August 2007. Kimura was in his orchards on the lower slopes of Mount Iwaki. The faint smell of vinegar lingered in the air in the orchards. It seems he’d been spraying vinegar during the morning. Kimura was sitting on his ladder, on the other side of a thick canopy of apple leaves, intent on his work. It was the ladder he’d been perched on when he looked down and saw a chasm open up under him. For some reason I’d imagined a rickety metal ladder, but the one Kimura was sitting on was a wooden one, worn and softened by time. His wife Michiko was at the base of the ladder, engaged in light-hearted chat. I didn’t want to disturb them, but Kimura had told me there was something he wanted to show me.
‘Take a look at this leaf. There’s a round hole in it. What do you think it is?’
He had a leaf in his hand. There was a hole right in the middle of it. It looked as though it may have been eaten by an insect. When I said so, Kimura smiled, leaning d his head to the side.

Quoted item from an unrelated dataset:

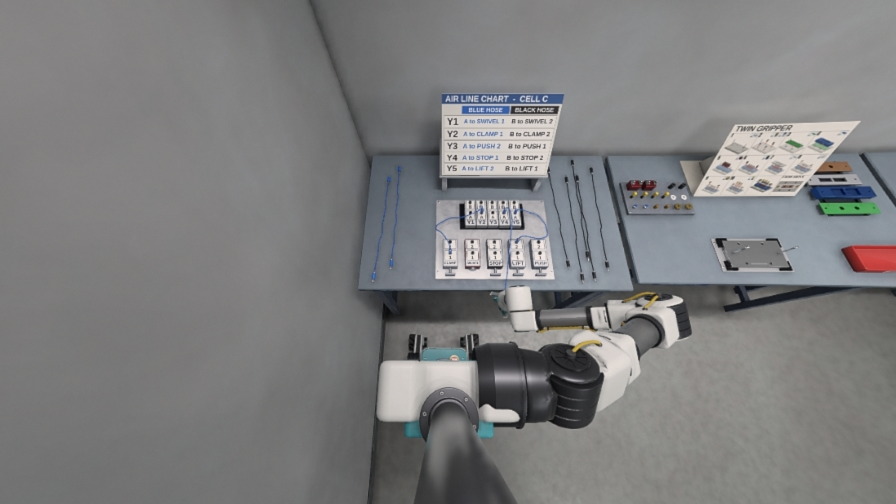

‘Nope. This hole was formed by the leaf itself. I thought it was done by an insect at first. But there’re no insects which would make this kind of hole. For years it struck me as strange. Then I came across a leaf with a hole like this, and beside it a typical, brownish, alternaria blotch diseased leaf. Interesting, I thought. So I decided to watch and see what would happen to the alternaria blotch. The diseased area became parched and brittle. The leaf cut off the supply of moisture to those parts, those parts only, as though it was trying to starve them. The diseased leaf then fell, and it had holes. Not only that. Since the time these holes started appearing, the small leaves next to it gradually got bigger. The tree was making up for those leaves that were lost. I used scales to measure them, and found that the size of the holes that developed, and the amount the other leaf increased in size, were about the same. When many more holes appear, and the tree cannot make up for them, new leaves come out at the tips of the branches. When I fertilized the orchards in the past, these holes never developed, even when they were affected by disease. There are only just enough nutrients in the orchards, so I think that the trees relied on their innate, natural vitality. The more you learn about nature, the more amazing it is.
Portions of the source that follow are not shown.